Puerto Rico spends about 80 percent of the US average on education, despite having a median household income at one-third of that in the mainland. Meanwhile, it suffers from some of the lowest graduation rates, and performance scores of all the US states and territories.
“The real expense per student has increased enormously without increasing the quality of education. It’s for the government to decide how much to cut spending by, but you don’t want to waste government resources. There has to be efficiencies. It is more important to establish a position for growth,” Jose Fajgenbaum, one of the authors of the report, told The Guardian.
The authors also advocate an increase in one of the lowest income tax rates in the world – 4 percent – and bigger property taxes.
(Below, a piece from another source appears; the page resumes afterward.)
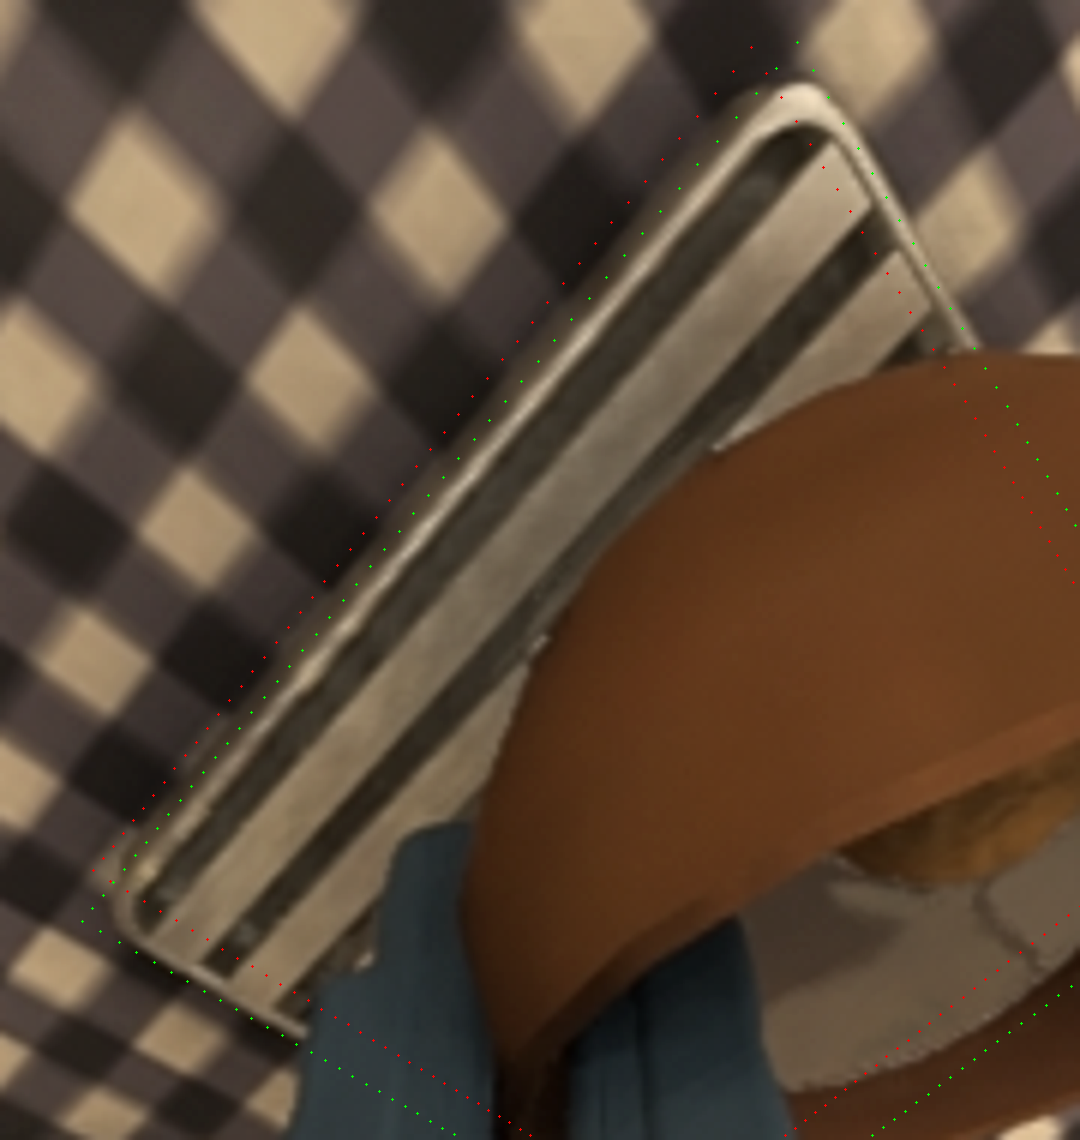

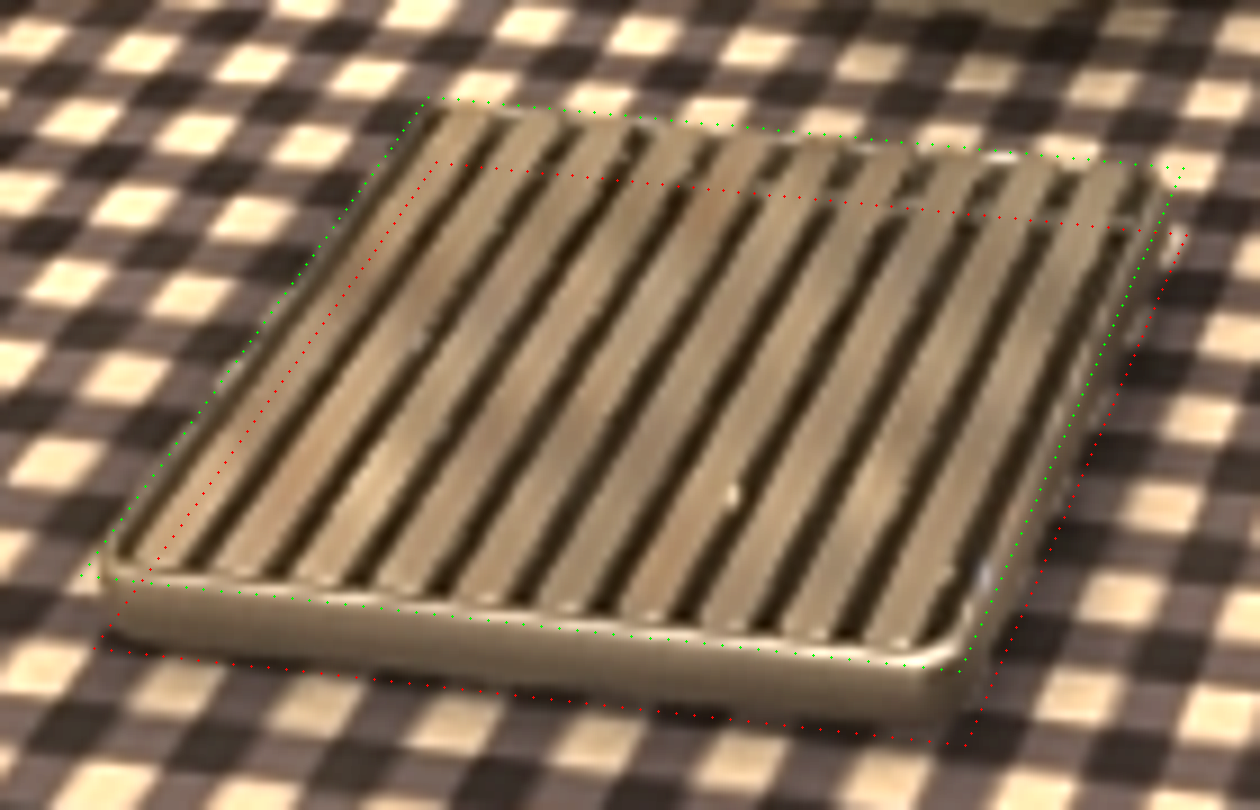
Local officials, who are pushing for a bailout from Washington, or renegotiated terms with creditors, dismissed the report.
“The simple fact remains that extreme austerity is not a viable solution for an economy already on its knees,” Víctor Suárez, chief of staff to the governor, said in a statement.
Luis Gallardo, majority municipal legislator for Aguas Buenas, a rural city on the island, told the Guardian it was a “typically IMF recipe” that ignores the problems of the local population.
The island suffers from a brain drain – with the seventh-fastest speed of population decline of any territory in the world last year, and one of the highest violent crime rates in the region.
A decision on the financial future of Puerto Rico is expected to be announced in the coming days.